History Of Autism


In 1908, Eugen Bleuler coined the word "autism" in schizophrenic patients who screened themselves off and were self-centered.
In 1943, the American child psychiatrist Leo Kanner described 11 children with the following common traits: impairments in social relations, anguish for changes, good memory, belated echolalia, over compassion to certain stimuli (especially sound), food problems, limitations in spontaneous activity, good intellectual potential, often coming from talented families. He called the children autistic.
In 1944, Hans Asperger, independent of Kanner, wrote about a group of children he called autistic psychopaths. In most aspects they resembled the children of Kanner's description. The difference was that he did not mention echolalia as a linguistic problem but that the children spoke like little grown-ups. In addition he mentioned their motor activity which was more clumsy and different from normal children.
Bruno Bettelheim wrote about three therapy sessions with children in The Empty Fortress. He called them autistic and claimed that their disorder was due to the coldness of their mothers. He totally detached the parents from the children's therapy.
Developments in the research
In the 70s, knowledge of autism begun to spread to Sweden. The Erica Foundation in progress education and therapy for psychotic children in the beginning of the 80s. The first autistic classes within special education were started in the middle of the 70s.
In the 80s, autism research accelerated and more and more researchers became convinced that the basic reasons were to be found in neurological disturbances, sometimes combined with hereditary illnesses like tuberous sclerosis, metabolic disturbances like PKU or chromosomal aberrations such as fragile X-chromosome.

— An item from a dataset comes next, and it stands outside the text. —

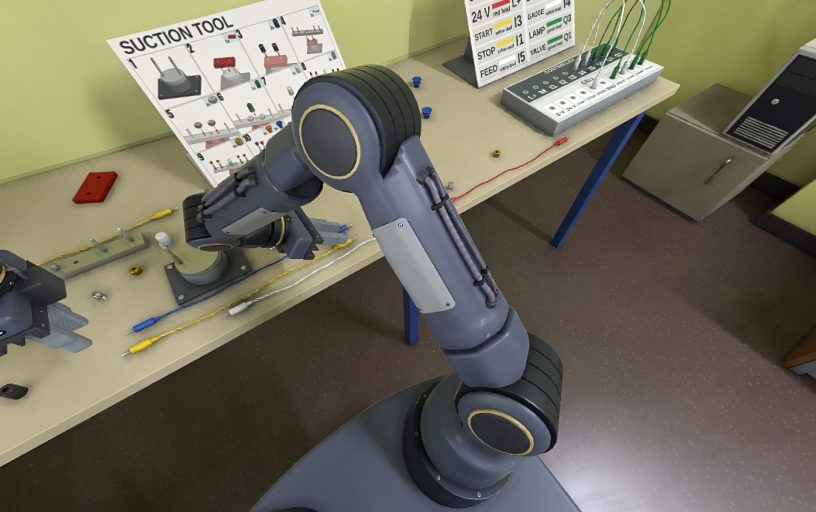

In spite of the multitude of causes for autism that were found, there were similarities that made it possible to group them under the same main diagnosis. It was also observed that autistic children among themselves were very different. There was a whole spectrum from severely retarded multi-handicapped children to extremely gifted eccentrics that were fairly good at taking care of themselves.
Conclusion
Autism is a severe developmental disorder that affects the way a child sees and interacts with the rest of the world. It limits their ability to interact with others socially, in fact many autism suffers avoid human contact. Autism is part of a larger group of disorders called pervasive developmental disorders (PDD).